Urea: A Low Cost Nitrogen Fertilizer with Special Management Requirements

Tall grass

Urea (46-0-0) usually has the lowest cost per pound of nitrogen compared to other single-element nitrogen fertilizers. However, urea undergoes unique chemical transformations when field applied and severe losses in efficiency may result if special management practices are not followed. The purpose of this fact sheet is to briefly describe urea transformations and to suggest how urea-N may be conserved with proper management in the field.

Urea Composition and Transformation  in the Field

In common with most commercial nitrogen fertilizers, urea is manufactured from anhydrous ammonia (NH3). The high analysis of urea—46% N—is the main reason for the low cost of this form of nitrogen fertilizer. Freight costs and storage and handling are all lower than with lower analysis fertilizers such as ammonium nitrate (34-0-0) or ammonium sulfate (21-0-0).
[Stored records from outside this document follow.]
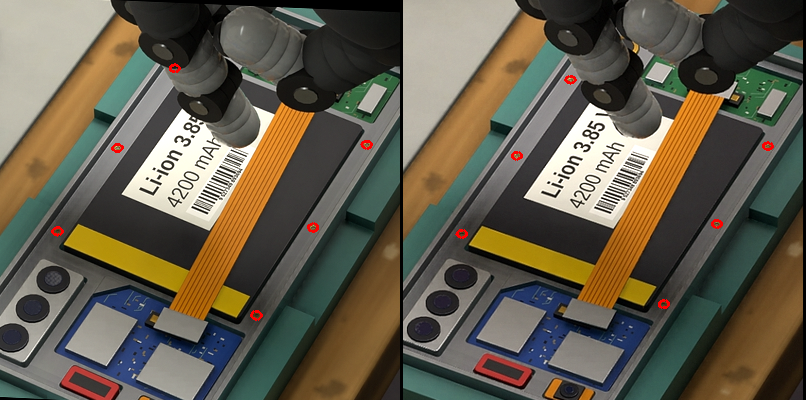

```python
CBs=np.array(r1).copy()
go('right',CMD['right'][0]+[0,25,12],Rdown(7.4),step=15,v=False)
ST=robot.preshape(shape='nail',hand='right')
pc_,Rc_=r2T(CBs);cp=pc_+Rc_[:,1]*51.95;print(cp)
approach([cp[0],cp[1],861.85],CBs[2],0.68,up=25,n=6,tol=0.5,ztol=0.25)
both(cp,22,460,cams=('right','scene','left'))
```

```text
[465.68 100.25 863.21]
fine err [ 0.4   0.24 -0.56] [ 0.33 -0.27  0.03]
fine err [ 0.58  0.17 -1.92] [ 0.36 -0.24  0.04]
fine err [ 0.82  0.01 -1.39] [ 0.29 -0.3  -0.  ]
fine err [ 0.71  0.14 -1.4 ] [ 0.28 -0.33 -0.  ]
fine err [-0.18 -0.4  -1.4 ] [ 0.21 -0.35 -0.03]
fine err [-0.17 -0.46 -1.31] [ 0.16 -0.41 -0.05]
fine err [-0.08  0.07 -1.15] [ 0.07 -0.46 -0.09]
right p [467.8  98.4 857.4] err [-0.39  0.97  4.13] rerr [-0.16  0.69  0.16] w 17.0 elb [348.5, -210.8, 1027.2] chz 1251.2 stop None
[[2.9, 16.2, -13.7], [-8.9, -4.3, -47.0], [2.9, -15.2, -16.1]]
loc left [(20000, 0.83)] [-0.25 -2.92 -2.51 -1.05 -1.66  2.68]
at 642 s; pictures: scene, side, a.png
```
When field applied, urea changes to ammonium bicarbonate. This is a natural process resulting from the activity of the enzyme urease. Chemically the reaction is:

(NH2)CO + 2H2O ))) NH4HCO3 + OH-

This chemical reaction takes place after the urea is dissolved in water and will be complete within about 48 hours under field conditions. The water solution in which the reaction takes place has an alkaline pH, to as high as 8.5, and the ammonium (NH4+) tends to convert to ammonia gas (NH3). This gas will volatilize to the air if not protected. Urea placed on the soil surface or plant foliage may loose from 50% to 90% of its N as ammonia if not protected within a few hours of application.

Conserving Urea-N

If the urea-to-NH4 reaction takes place in the soil the nitrogen will be captured as exchangeable ammonium on the soil exchange complex and little if any loss of ammonia gas to the air will occur. Therefore, the key to conserving urea fertilizer nitrogen is to put the urea into the soil and not merely on the soil.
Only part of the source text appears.